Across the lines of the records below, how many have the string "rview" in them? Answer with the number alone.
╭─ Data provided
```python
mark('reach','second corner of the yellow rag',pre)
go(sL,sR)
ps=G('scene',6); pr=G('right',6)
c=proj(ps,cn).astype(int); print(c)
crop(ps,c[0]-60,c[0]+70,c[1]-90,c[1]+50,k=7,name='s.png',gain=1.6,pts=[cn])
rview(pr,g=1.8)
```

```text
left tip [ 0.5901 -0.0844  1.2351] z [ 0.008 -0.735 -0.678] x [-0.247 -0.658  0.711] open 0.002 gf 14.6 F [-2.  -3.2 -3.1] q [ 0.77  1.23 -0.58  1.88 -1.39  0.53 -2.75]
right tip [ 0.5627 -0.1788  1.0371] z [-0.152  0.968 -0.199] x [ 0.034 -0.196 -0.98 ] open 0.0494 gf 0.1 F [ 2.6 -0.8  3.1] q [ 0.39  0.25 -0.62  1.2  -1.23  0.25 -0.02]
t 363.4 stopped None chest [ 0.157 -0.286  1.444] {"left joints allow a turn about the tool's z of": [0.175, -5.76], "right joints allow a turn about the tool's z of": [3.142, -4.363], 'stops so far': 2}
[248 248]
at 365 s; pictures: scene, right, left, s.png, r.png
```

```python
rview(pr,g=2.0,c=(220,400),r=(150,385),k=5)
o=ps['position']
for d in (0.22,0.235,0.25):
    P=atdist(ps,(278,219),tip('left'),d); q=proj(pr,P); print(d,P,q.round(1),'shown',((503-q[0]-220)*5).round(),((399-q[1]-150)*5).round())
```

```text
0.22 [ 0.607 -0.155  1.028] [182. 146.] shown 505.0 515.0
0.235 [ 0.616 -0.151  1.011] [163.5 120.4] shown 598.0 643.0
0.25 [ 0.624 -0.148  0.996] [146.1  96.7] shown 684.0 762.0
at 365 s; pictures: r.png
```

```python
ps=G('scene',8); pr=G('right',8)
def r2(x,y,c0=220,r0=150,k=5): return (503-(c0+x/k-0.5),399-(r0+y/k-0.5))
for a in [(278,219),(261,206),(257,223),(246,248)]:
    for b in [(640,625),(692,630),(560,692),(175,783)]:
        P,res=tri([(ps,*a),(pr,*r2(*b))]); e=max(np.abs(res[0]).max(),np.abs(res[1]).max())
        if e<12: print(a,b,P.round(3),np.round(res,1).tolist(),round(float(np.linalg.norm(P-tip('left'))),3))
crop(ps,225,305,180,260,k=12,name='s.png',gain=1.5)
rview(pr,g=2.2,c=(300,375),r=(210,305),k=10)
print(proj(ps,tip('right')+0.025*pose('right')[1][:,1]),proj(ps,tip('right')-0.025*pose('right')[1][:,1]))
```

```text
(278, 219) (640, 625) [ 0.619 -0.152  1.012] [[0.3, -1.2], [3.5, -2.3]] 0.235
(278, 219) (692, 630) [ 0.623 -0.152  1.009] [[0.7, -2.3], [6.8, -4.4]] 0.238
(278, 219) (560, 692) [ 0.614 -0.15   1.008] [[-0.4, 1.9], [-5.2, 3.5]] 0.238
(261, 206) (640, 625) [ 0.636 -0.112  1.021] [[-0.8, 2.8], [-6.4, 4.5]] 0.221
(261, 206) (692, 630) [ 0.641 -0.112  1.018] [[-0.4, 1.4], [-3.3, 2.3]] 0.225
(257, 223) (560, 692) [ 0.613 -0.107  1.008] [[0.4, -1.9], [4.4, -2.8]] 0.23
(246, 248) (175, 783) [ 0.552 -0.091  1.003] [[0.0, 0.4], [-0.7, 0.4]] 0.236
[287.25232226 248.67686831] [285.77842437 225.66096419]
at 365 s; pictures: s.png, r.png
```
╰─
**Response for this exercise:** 3